03 Julho 2020
"Por mais energia que o papa Francisco revele, não é fácil reformar um organismo de tantos séculos como são o papado e a estrutura da Igreja Católica. E situações de emergência como ocorreram nesta pandemia revelam que muitas dioceses e paróquias tomam como prioridade as atividades religiosas do culto e a maior preocupação parece ser abrir as portas e encher os templos de fiéis e não cuidar da vida de todos/as", escreve Marcelo Barros, monge beneditino, teólogo, assessor das comunidades eclesiais de base e de movimentos sociais, em artigo publicado em seu site pessoal, 30-06-2020.

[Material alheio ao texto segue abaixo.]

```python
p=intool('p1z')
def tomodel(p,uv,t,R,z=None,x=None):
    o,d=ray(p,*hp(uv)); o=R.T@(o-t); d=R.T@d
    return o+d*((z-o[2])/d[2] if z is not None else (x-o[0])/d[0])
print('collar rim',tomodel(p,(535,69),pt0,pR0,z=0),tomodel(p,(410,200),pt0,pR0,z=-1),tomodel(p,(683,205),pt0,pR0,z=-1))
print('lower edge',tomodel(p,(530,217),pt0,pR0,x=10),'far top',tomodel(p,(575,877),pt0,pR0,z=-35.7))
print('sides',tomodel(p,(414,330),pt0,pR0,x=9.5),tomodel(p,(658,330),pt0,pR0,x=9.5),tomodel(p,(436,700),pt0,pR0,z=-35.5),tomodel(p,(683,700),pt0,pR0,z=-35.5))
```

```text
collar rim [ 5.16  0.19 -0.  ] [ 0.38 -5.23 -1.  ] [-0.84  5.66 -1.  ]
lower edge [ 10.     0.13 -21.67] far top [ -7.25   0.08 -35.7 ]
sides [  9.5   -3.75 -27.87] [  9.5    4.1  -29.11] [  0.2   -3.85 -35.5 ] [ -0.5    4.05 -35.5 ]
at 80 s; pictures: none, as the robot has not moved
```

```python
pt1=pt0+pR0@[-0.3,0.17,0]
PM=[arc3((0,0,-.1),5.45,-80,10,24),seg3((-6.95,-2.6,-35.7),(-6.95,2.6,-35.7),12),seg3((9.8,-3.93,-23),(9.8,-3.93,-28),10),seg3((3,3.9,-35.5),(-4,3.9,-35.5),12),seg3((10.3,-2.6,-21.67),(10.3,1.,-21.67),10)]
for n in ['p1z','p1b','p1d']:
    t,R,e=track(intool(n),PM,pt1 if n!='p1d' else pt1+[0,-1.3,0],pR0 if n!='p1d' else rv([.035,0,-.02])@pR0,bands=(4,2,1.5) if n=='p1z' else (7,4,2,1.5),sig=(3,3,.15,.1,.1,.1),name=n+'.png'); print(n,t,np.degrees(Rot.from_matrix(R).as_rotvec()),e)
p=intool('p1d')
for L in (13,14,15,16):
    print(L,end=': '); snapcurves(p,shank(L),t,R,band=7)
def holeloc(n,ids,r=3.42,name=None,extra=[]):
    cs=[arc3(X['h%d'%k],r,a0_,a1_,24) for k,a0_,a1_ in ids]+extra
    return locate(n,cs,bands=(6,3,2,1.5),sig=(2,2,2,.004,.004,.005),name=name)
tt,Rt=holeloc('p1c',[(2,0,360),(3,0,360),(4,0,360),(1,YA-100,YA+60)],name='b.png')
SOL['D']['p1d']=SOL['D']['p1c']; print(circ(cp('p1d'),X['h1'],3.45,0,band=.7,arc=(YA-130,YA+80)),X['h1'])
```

As Igrejas antigas, tanto as orientais, como as de rito latino (Católica, Anglicana e Luterana), celebram no 29 de junho a festa dos apóstolos Pedro e Paulo. Historicamente, só existe comprovação de um bispo cristão em Roma a partir do final do século II. Quanto ao papado, na forma que tomou na história, vem dos tempos medievais (século XI). Independentemente disso e baseada em tradição que vem dos primeiros séculos, a tradição católica consagra a festa de São Pedro como “o dia do papa”. Antes de 2013, nas paróquias católicas, padres pregavam sobre o papa e pediam obediência ao Sumo Pontífice. Com o atual papa, isso mudou. Católicos que viviam citando o papa, agora não o fazem. Grupos que não costumavam tomar o papa como referência, agora o citam diariamente.
O motivo desta mudança é que o papa Francisco imprimiu outra forma no seu modo de exercer o ministério de bispo de Roma e patriarca das Igrejas de comunhão católica. Retomou o ensinamento do Concílio Vaticano II sobre a centralidade da Igreja local. Para isso, aceita e valoriza cada diocese no mundo com seu rosto próprio e como Igreja de pleno direito. Propõe o diálogo e a sinodalidade como o jeito normal da Igreja ser e atuar. Acima de tudo, insiste em que a missão seja como “Igreja em saída”, “para fora” como serviço à humanidade, na construção da justiça, da paz e da ecologia integral.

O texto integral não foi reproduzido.